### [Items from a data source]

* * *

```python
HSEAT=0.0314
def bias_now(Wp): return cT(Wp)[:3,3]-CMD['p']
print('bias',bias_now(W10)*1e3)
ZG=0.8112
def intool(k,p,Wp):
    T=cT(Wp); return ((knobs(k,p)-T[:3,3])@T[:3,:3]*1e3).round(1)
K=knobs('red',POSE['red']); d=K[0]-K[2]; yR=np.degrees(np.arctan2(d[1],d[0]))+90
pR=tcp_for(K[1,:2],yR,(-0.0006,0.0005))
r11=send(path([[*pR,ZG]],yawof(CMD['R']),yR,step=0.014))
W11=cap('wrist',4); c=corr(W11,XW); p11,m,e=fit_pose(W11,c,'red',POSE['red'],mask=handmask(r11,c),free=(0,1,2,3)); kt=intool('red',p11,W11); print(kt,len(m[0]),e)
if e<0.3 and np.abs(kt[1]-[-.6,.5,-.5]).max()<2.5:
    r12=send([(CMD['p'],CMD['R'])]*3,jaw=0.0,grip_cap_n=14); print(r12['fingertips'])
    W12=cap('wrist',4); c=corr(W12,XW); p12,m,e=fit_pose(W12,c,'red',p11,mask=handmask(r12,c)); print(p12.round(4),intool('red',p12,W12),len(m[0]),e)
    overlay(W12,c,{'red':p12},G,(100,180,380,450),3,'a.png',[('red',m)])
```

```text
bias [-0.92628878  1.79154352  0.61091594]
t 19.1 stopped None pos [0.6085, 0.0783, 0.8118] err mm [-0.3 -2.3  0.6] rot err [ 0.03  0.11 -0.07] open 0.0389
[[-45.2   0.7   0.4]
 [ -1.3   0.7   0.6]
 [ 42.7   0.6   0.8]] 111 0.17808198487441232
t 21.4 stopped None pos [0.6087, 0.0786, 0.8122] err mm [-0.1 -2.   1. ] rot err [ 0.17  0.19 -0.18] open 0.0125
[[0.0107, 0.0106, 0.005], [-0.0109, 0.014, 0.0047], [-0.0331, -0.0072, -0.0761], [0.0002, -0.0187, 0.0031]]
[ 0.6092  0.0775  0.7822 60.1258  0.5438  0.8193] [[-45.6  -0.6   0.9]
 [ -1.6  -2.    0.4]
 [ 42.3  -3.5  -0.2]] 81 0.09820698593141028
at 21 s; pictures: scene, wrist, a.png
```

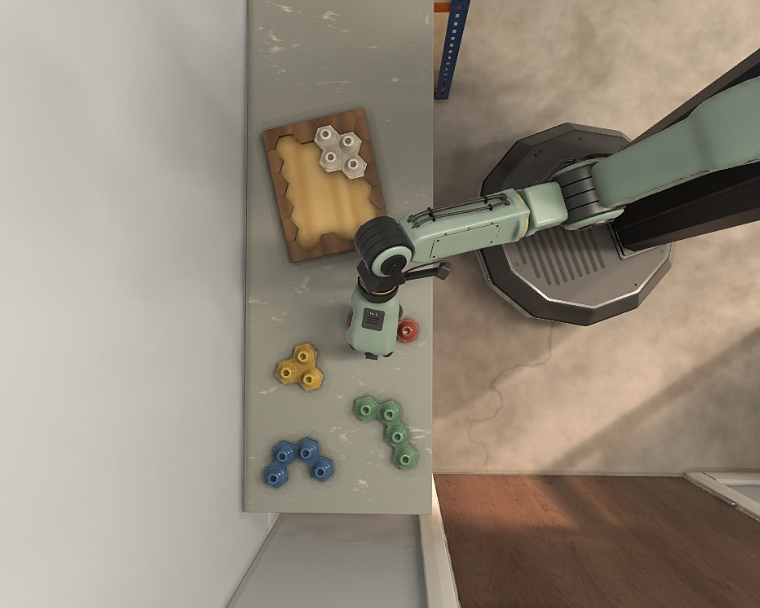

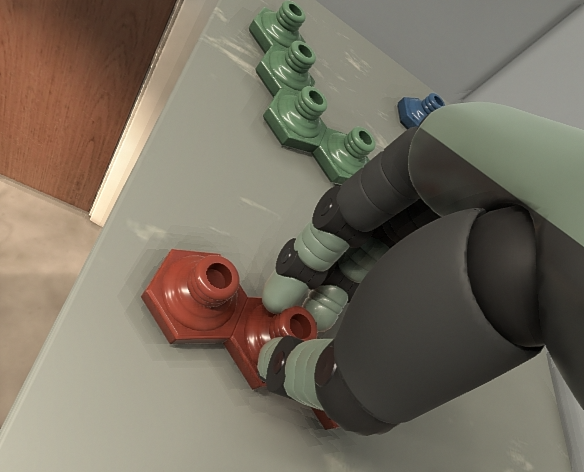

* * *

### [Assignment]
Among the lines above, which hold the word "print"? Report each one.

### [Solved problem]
print('bias',bias_now(W10)*1e3)
W11=cap('wrist',4); c=corr(W11,XW); p11,m,e=fit_pose(W11,c,'red',POSE['red'],mask=handmask(r11,c),free=(0,1,2,3)); kt=intool('red',p11,W11); print(kt,len(m[0]),e)
    r12=send([(CMD['p'],CMD['R'])]*3,jaw=0.0,grip_cap_n=14); print(r12['fingertips'])
    W12=cap('wrist',4); c=corr(W12,XW); p12,m,e=fit_pose(W12,c,'red',p11,mask=handmask(r12,c)); print(p12.round(4),intool('red',p12,W12),len(m[0]),e)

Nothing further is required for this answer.